Tereza Cristina reforçou que a proposta da RAPS não se limita à ampliação de estruturas, mas representa uma mudança cultural profunda. “A sociedade ainda carrega o estigma de que pessoas com transtorno mental são perigosas. Esse preconceito precisa ser superado. A RAPS não é para isolar, mas para cuidar em liberdade, com projetos terapêuticos singulares e integração social”, enfatizou.
A coordenadora ressaltou que a convivência simultânea dos dois modelos – o manicomial e o da atenção psicossocial – impede que os investimentos sejam totalmente direcionados para a RAPS. “A rede só será efetivamente ampliada quando os manicômios forem extintos. O cuidado em liberdade, previsto no SUS, deve ser prioridade”, concluiu.

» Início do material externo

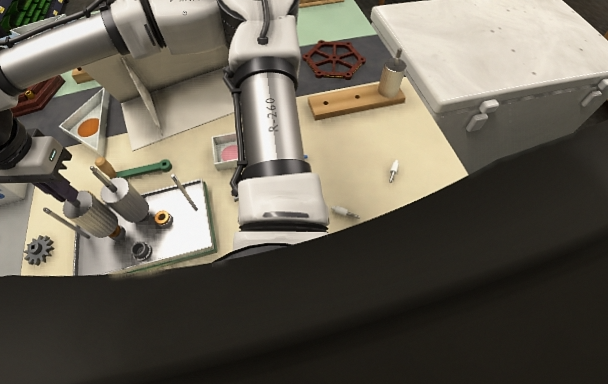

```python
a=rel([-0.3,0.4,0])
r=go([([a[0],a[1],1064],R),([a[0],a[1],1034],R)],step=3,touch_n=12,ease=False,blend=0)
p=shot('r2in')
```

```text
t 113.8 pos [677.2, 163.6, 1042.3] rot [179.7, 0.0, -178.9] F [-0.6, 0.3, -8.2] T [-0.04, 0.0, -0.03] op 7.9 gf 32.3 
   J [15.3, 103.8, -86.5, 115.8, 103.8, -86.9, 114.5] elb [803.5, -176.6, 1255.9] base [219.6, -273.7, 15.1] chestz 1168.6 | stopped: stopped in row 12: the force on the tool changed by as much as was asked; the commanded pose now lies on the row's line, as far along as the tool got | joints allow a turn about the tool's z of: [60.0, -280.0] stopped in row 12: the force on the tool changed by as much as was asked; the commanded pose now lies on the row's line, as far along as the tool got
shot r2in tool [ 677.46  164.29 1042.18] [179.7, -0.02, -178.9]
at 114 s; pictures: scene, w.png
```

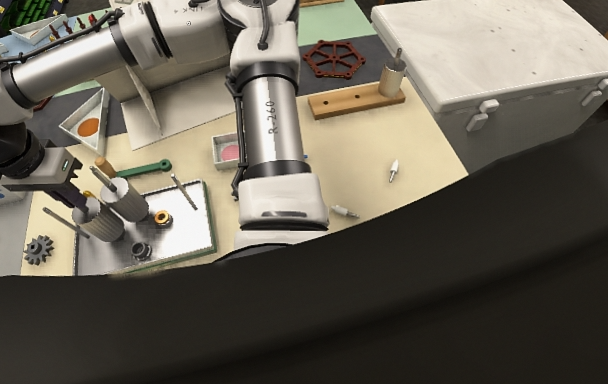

Segundo ela, a responsabilidade penal de pessoas com transtornos de personalidade que cometem crimes deve seguir o sistema prisional, enquanto a RAPS acolhe e trata quem precisa de cuidados por transtornos mentais que se agravaram por ausência de assistência adequada.
A expectativa é de que, com os esforços em curso, Alagoas avance de forma sólida na consolidação de um modelo de saúde mental humanizado, descentralizado e livre de estigmas.
Encerramento de hospitais psiquiátricos preocupa entidades médicas
A decisão do CNJ de desativar os Hospitais de Custódia e Tratamento Psiquiátrico tem gerado apreensão entre médicos, especialistas e entidades da saúde. Para o Conselho Federal de Medicina (CFM), a medida pode agravar ainda mais a situação de milhares de pessoas com transtornos mentais que cumprem medida de segurança após cometerem crimes.
“O fechamento pode colocar em risco tanto os pacientes quanto a população, devido à falta de estruturas adequadas para o tratamento de pessoas com transtornos mentais em conflito com a lei”, alertou o presidente do CFM, José Hiran Gallo.
Segundo ele, a decisão foi tomada sem ouvir os profissionais da área médica — justamente os que lidam diretamente com essa realidade. “O segmento médico, uma das partes mais importantes envolvidas no processo, não foi consultado. Os impactos serão graves, afetando os serviços de saúde mental e a segurança pública. O Brasil está diante de uma situação calamitosa e urgente”, destacou.
EMERGÊNCIAS SOBRECARREGADAS
O psiquiatra alagoano Emmanuel Fortes Cavalcanti, terceiro vice-presidente do CFM, reforça a preocupação. Segundo ele, a redução dos leitos psiquiátricos e o fechamento dos HCTPs têm sobrecarregado as emergências dos hospitais gerais, que não estão preparados para acolher pacientes com transtornos mentais severos.
“Essa é uma situação que traz insegurança tanto para os pacientes quanto para os profissionais de saúde. Essas pessoas não recebem a atenção adequada e ainda geram um sentimento de vulnerabilidade nos espaços de atendimento”, disse Fortes. “A linha do bom senso mostra que o hospital psiquiátrico é necessário, assim como ambulatórios específicos para o tratamento de doenças mentais.”
O CFM e outras entidades médicas se manifestaram oficialmente contra a resolução do CNJ e reafirmaram o compromisso de defender o direito à saúde mental dos brasileiros. “Seguimos ao lado da sociedade, nos posicionando contra qualquer retrocesso, por meio de campanhas, ações judiciais e extrajudiciais. Nosso objetivo é proteger a saúde pública, a medicina psiquiátrica e, principalmente, os pacientes que mais precisam”, concluiu Fortes.